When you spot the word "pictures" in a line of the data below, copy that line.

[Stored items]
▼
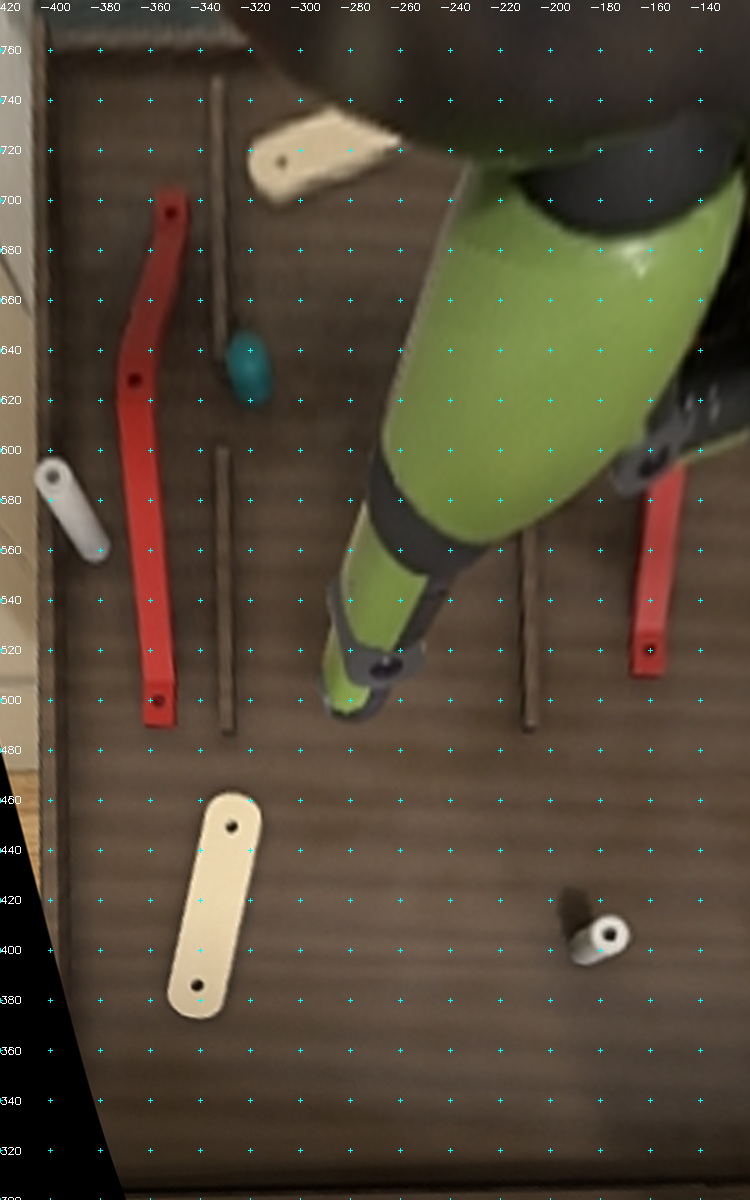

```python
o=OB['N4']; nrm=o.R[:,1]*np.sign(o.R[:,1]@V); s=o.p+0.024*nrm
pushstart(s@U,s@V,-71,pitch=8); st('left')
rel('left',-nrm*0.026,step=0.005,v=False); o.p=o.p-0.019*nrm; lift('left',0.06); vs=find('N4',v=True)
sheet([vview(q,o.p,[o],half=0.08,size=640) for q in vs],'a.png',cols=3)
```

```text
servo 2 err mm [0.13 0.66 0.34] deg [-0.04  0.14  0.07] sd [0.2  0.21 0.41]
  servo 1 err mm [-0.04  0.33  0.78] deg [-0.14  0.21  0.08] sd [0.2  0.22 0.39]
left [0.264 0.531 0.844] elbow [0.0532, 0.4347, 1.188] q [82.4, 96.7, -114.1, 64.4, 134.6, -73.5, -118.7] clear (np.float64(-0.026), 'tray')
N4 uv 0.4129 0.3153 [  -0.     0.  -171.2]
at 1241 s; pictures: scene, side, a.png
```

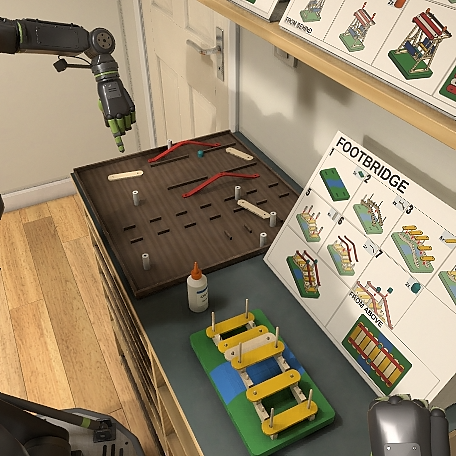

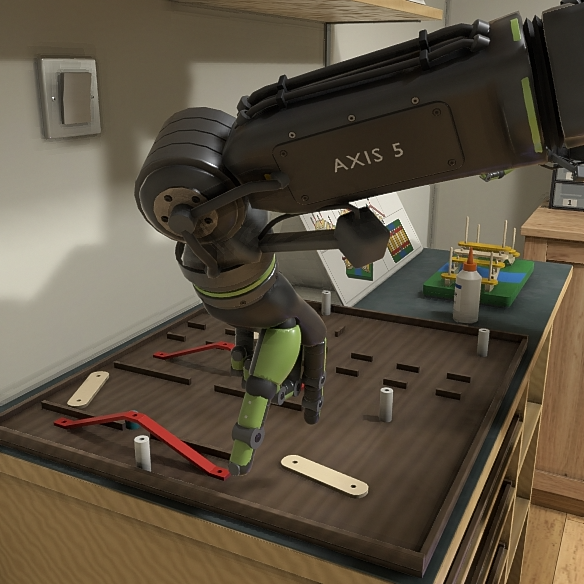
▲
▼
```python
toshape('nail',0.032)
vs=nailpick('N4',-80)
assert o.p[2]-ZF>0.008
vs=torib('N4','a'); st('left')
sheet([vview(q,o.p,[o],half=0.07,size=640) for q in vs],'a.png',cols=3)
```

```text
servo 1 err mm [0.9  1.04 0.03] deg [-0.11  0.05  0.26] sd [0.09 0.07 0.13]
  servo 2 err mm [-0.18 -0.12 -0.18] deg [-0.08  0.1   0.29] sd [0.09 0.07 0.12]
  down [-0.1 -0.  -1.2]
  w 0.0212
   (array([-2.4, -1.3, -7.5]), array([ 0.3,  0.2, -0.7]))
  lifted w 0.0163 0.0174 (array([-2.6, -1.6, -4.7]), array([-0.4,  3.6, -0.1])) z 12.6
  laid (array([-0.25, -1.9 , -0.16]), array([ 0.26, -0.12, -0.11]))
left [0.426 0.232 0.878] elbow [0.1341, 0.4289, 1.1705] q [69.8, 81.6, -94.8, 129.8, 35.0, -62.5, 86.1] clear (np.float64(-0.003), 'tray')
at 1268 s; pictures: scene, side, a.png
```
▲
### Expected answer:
at 1241 s; pictures: scene, side, a.png
at 1268 s; pictures: scene, side, a.png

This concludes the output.